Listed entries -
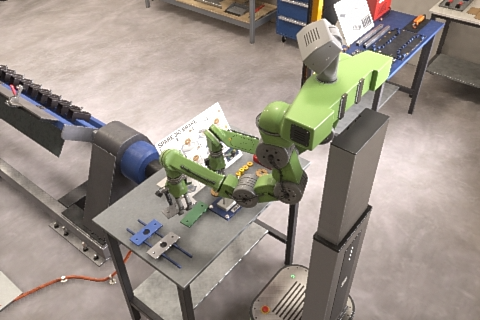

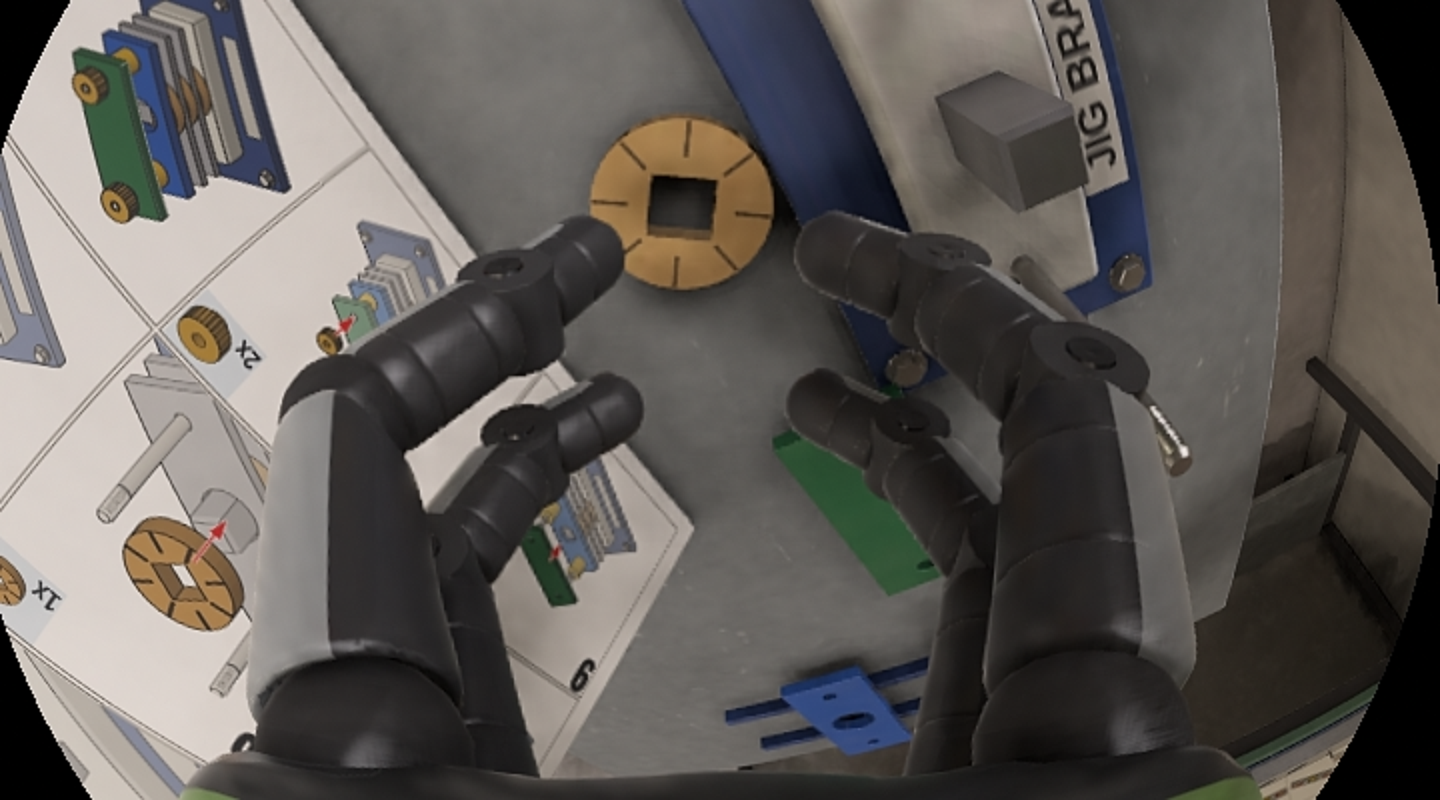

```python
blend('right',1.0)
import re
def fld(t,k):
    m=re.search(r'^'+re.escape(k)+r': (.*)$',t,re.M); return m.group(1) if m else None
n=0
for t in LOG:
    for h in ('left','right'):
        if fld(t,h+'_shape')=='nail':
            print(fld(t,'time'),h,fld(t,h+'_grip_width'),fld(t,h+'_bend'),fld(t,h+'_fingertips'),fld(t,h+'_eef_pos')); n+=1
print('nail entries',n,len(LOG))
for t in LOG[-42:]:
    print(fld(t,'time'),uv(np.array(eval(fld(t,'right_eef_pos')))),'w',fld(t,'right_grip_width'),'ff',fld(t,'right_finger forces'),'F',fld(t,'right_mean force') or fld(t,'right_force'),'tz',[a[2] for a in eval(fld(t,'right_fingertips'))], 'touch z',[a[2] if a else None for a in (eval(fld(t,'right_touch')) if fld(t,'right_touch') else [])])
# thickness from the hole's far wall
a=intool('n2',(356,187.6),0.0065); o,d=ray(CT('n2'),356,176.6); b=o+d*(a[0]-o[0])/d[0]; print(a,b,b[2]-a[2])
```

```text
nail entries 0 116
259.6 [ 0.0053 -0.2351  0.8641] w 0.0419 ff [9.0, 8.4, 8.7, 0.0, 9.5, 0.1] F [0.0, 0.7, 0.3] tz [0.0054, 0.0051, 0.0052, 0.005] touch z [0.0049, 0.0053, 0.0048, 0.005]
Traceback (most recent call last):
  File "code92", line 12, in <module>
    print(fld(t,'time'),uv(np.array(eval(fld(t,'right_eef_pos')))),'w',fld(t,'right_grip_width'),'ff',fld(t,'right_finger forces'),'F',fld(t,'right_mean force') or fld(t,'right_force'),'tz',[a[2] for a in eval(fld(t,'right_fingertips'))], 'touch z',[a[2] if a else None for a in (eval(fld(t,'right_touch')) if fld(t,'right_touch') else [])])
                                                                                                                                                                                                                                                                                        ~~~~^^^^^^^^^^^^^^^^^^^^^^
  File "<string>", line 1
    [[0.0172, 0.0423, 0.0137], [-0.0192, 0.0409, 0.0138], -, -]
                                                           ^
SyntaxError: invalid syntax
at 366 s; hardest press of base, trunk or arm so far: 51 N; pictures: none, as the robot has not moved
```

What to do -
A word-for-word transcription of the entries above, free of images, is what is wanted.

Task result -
```python
blend('right',1.0)
import re
def fld(t,k):
    m=re.search(r'^'+re.escape(k)+r': (.*)$',t,re.M); return m.group(1) if m else None
n=0
for t in LOG:
    for h in ('left','right'):
        if fld(t,h+'_shape')=='nail':
            print(fld(t,'time'),h,fld(t,h+'_grip_width'),fld(t,h+'_bend'),fld(t,h+'_fingertips'),fld(t,h+'_eef_pos')); n+=1
print('nail entries',n,len(LOG))
for t in LOG[-42:]:
    print(fld(t,'time'),uv(np.array(eval(fld(t,'right_eef_pos')))),'w',fld(t,'right_grip_width'),'ff',fld(t,'right_finger forces'),'F',fld(t,'right_mean force') or fld(t,'right_force'),'tz',[a[2] for a in eval(fld(t,'right_fingertips'))], 'touch z',[a[2] if a else None for a in (eval(fld(t,'right_touch')) if fld(t,'right_touch') else [])])
# thickness from the hole's far wall
a=intool('n2',(356,187.6),0.0065); o,d=ray(CT('n2'),356,176.6); b=o+d*(a[0]-o[0])/d[0]; print(a,b,b[2]-a[2])
```

```text
nail entries 0 116
259.6 [ 0.0053 -0.2351  0.8641] w 0.0419 ff [9.0, 8.4, 8.7, 0.0, 9.5, 0.1] F [0.0, 0.7, 0.3] tz [0.0054, 0.0051, 0.0052, 0.005] touch z [0.0049, 0.0053, 0.0048, 0.005]
Traceback (most recent call last):
  File "code92", line 12, in <module>
    print(fld(t,'time'),uv(np.array(eval(fld(t,'right_eef_pos')))),'w',fld(t,'right_grip_width'),'ff',fld(t,'right_finger forces'),'F',fld(t,'right_mean force') or fld(t,'right_force'),'tz',[a[2] for a in eval(fld(t,'right_fingertips'))], 'touch z',[a[2] if a else None for a in (eval(fld(t,'right_touch')) if fld(t,'right_touch') else [])])
                                                                                                                                                                                                                                                                                        ~~~~^^^^^^^^^^^^^^^^^^^^^^
  File "<string>", line 1
    [[0.0172, 0.0423, 0.0137], [-0.0192, 0.0409, 0.0138], -, -]
                                                           ^
SyntaxError: invalid syntax
at 366 s; hardest press of base, trunk or arm so far: 51 N; pictures: none, as the robot has not moved
```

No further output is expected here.